Can I use passkeys and MFA together?
Yes, and for high-security scenarios this layered approach is often recommended — though for accounts using passkeys properly, the cryptographic authentication itself already serves as a strong factor on its own.
What happens if an employee loses the device with their passkey?
Most platforms support backup passkeys on multiple devices or account recovery through alternative verification. Establish a clear recovery process before rolling out passkeys broadly to avoid lockout scenarios.
Do passkeys work across different devices and browsers?
Increasingly yes, especially with platform support for syncing passkeys via password managers or cloud account systems (like Apple’s iCloud Keychain or Google Password Manager), though cross-platform consistency is still maturing.
Is SMS-based MFA still better than no MFA at all?
Yes, significantly better than no MFA. The concern is relative — SMS MFA is the weakest widely available option, not an ineffective one. Upgrading to app-based MFA or passkeys further reduces risk where feasible.
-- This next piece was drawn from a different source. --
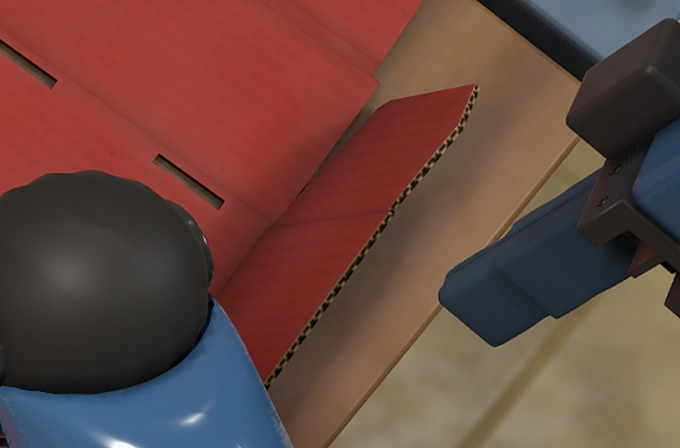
Will my cyber insurance policy accept passkeys as meeting MFA requirements?
Many insurers are updating language to recognize passkeys as satisfying or exceeding MFA requirements, but confirm directly with your insurer or broker since policy language varies.
How do MFA fatigue attacks work, and do passkeys prevent them?
Attackers repeatedly trigger push-based MFA approval requests, hoping the user eventually approves one out of frustration or confusion. Passkeys eliminate this attack entirely since there’s no repeated approval prompt involved.
Should small businesses prioritize passkeys or wait for broader adoption?
Start now where supported, particularly for high-privilege accounts (admin, financial systems). The security benefit is significant enough that waiting for universal adoption means leaving known vulnerabilities unaddressed in the meantime.
Final Verdict
Passkeys represent a genuine security advancement over traditional MFA, specifically because they eliminate the shared-secret vulnerability that real-time phishing attacks exploit. However, traditional MFA — particularly app-based, non-SMS MFA — remains necessary for the many business applications that haven’t yet adopted passkey support.
The practical path for most small businesses isn’t choosing one over the other — it’s rolling out passkeys aggressively wherever supported while strengthening traditional MFA (eliminating SMS specifically) everywhere else. Authentication security in 2026 is about layering the strongest available method per application, not standardizing on a single approach across your entire stack.
This guide reflects general security industry guidance and authentication standards as of mid-2026. Specific platform support and capabilities continue to evolve — verify current passkey support directly with each vendor.